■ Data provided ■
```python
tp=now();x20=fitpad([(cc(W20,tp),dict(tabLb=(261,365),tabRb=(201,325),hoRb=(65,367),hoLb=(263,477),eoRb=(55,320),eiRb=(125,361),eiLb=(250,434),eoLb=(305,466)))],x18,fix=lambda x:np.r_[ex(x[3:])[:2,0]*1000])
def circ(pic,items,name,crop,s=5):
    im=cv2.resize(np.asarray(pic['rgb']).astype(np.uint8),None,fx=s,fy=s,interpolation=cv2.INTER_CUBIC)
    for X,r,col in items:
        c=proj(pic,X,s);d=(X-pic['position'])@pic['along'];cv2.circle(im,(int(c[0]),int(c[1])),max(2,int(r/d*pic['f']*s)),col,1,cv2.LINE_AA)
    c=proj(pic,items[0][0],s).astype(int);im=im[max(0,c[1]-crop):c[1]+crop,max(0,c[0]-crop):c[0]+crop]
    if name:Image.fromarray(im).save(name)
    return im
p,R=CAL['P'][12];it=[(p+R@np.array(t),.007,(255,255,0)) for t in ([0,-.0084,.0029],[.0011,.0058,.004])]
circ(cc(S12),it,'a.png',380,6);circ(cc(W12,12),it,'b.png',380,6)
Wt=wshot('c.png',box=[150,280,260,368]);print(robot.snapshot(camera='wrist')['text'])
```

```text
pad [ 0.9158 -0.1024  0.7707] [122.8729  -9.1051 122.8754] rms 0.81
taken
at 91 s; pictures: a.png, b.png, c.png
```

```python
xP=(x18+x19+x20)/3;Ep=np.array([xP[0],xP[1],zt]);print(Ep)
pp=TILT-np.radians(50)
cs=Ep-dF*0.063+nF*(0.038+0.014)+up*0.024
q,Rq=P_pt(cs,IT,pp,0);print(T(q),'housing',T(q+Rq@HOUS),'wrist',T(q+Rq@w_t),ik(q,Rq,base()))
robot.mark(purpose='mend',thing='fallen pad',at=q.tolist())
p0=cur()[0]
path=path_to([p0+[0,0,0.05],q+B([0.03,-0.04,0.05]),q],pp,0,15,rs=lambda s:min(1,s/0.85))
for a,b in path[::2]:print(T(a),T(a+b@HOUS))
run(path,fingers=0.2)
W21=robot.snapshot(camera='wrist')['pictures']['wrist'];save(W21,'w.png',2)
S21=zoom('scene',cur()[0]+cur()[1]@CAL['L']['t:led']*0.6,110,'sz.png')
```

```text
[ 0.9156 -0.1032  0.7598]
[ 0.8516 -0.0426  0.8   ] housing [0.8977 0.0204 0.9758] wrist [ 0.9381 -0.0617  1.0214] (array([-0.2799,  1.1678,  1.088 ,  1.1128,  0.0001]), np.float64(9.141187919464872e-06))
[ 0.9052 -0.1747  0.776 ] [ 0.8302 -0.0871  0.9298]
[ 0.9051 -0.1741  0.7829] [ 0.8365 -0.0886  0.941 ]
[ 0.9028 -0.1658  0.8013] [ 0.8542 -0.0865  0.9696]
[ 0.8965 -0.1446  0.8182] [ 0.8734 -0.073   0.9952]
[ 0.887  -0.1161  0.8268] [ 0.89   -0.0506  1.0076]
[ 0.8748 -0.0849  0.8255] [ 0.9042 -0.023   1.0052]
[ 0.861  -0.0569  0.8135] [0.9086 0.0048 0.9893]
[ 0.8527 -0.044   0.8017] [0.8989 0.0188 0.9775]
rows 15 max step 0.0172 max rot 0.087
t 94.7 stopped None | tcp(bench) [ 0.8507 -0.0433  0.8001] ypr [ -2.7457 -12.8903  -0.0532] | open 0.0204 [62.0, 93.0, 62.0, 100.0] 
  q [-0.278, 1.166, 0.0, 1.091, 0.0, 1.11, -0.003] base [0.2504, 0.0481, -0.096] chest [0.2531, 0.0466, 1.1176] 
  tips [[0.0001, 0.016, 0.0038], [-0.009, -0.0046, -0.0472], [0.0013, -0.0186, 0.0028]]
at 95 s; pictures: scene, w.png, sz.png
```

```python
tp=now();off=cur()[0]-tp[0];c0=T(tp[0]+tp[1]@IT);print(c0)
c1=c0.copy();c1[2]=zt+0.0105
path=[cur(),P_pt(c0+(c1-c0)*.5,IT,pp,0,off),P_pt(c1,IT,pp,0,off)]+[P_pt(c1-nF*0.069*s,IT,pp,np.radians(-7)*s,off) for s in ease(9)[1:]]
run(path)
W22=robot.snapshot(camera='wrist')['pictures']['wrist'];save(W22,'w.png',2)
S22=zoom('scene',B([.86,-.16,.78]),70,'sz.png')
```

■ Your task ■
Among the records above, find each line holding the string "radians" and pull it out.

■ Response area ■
pp=TILT-np.radians(50)
path=[cur(),P_pt(c0+(c1-c0)*.5,IT,pp,0,off),P_pt(c1,IT,pp,0,off)]+[P_pt(c1-nF*0.069*s,IT,pp,np.radians(-7)*s,off) for s in ease(9)[1:]]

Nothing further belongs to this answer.